ぼくから見れば「なるほど」解釈だったが、頭の固い人から見れぱ「変な」解釈というのもあったかも知れない。おっと、「頭の固い人」じゃないや。「CDを聴くのが好きで、その解釈をおぼえてしまうほどの人」ですね。たとえば、豊島さんは終わりの一音を必ず「そうっとおく」。特に第1楽章の終わりはいつもそうだった。これがなかなか合わせられない。最初は面会らった。でも、オケの先輩はみんな当たり前のように、指揮どおりのニュアンスで「そうっと」終わることができた。そのころの先輩はみんな豊島さんを尊敬していた。お客さんとして初めて聴くと「ええっ?」と思うけど、すぐにゆったりした第2楽章が始まるので、イヤな感じじゃなかった。

愛大オケの話ばかりですいません。大学生だったぼく自体は、あちこちサークルを掛け持ちしていて、オケに腰を落ち着けることもできずに、わけあって途中で退団した。そのころのいろんな苦い経験が、いま、ぼくをひとつの団に一生懸命うちこんで、死ぬ気でやらんと意味なし、という生き方にさせている。ほんとはオケでも吹奏楽でもアンサンブルでもいいから、「あのときはほんとに死にものぐるいでやったなあ、いい時代やったなあ」と言える大学時代にしたかった。ぼくは友達づきあいの下手な方だが、本当にむかしからの友達がいない。OB会とかつくって今でも仲良くしている人を見ると、うらやましい限りだ。松山ウィンドはそういう団になれるのかな。

いったい、変な解釈ってなんだろう。
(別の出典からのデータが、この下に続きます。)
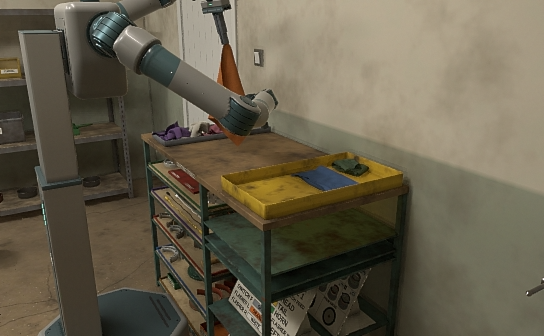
客席でスコア広げて、楽譜とちがうと言っては指摘するようなお客さんがいるのか?カラヤン+ベルリンフィルの参考演奏(?)以外は解釈がどこかおかしい、本物ではない、と決して本物ではないCDをよくききこんだ人が指摘するのだろうか?今日の松山ウィンドの演奏は確かにうまかったが、われわれになんの感動も刺激ももたらさなかった、よって技術100点、表現0点、アホな指揮者のせいで全てだいなしである、演奏会に来たのは時間のむだであった、といってくれたほうがまだましである。
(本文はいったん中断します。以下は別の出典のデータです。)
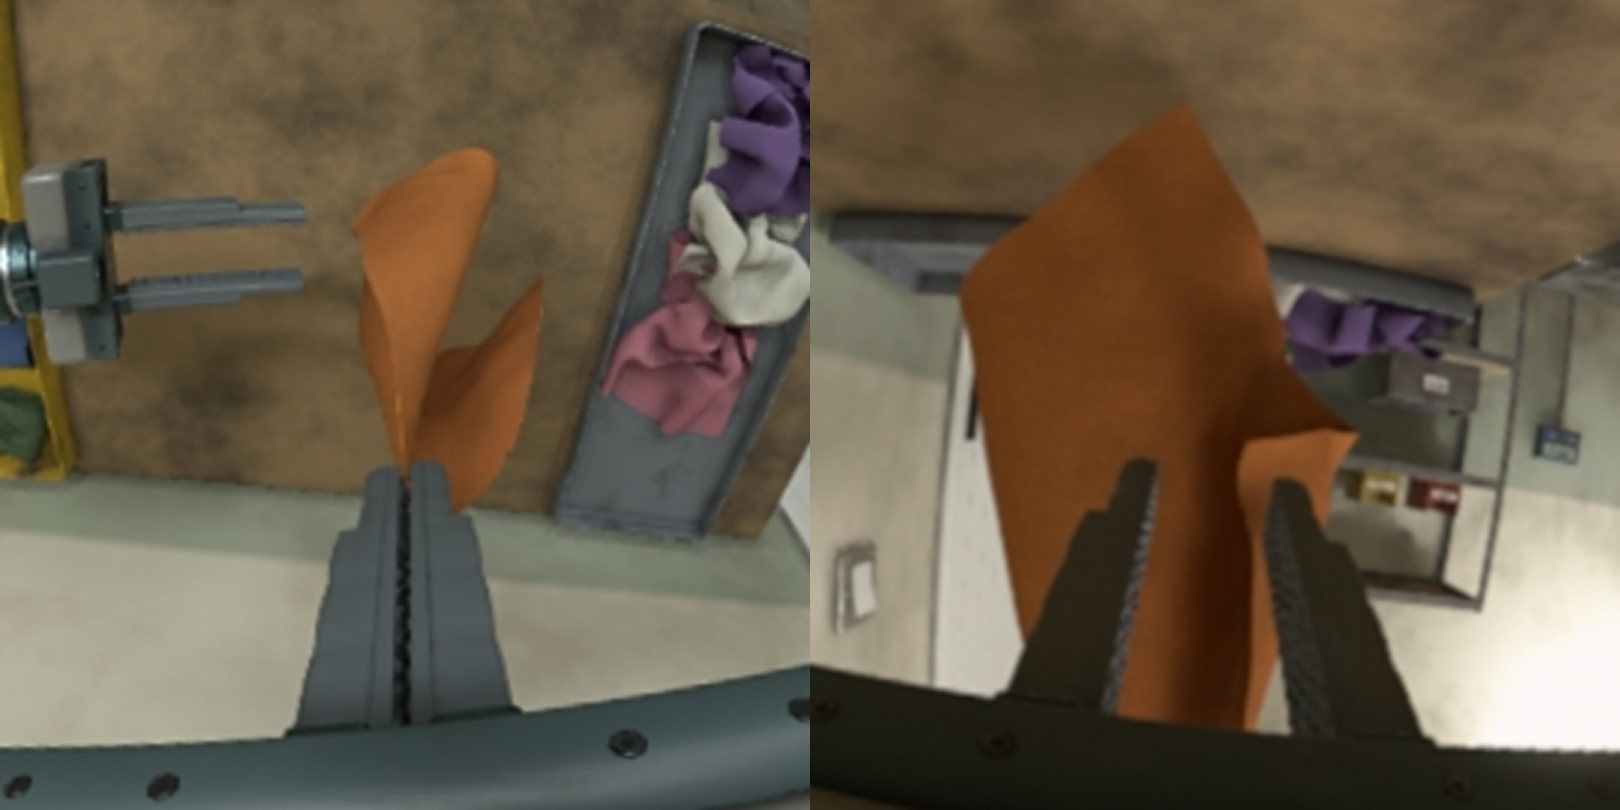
たとえは大げさかも知れないが、じゃあ。その団になんの愛情もない、評論家気取りで冷たい団員が、とりあえずまちがえないようには吹いて、早く帰ってバレンタインデーの約束をした彼女のご機嫌をとらなくちゃあ、と考えてステージにのる。解釈はすごく普通だ。映画なら「普通の人の普通な一日、気の乗らない仕事編」を2時間見せられて、お客さんが満足するか?団員がその団に惚れ込んで、一生ホネをうずめる覚悟で演奏する音楽、明日事故で死んでもいいから、今日のこの演奏だけはちゃんとやってからにしたい、その異常な思いで作った映画「明日死ぬ人の最期の一日、異常な仕事編」ぼくならお金出して見に行くけどね。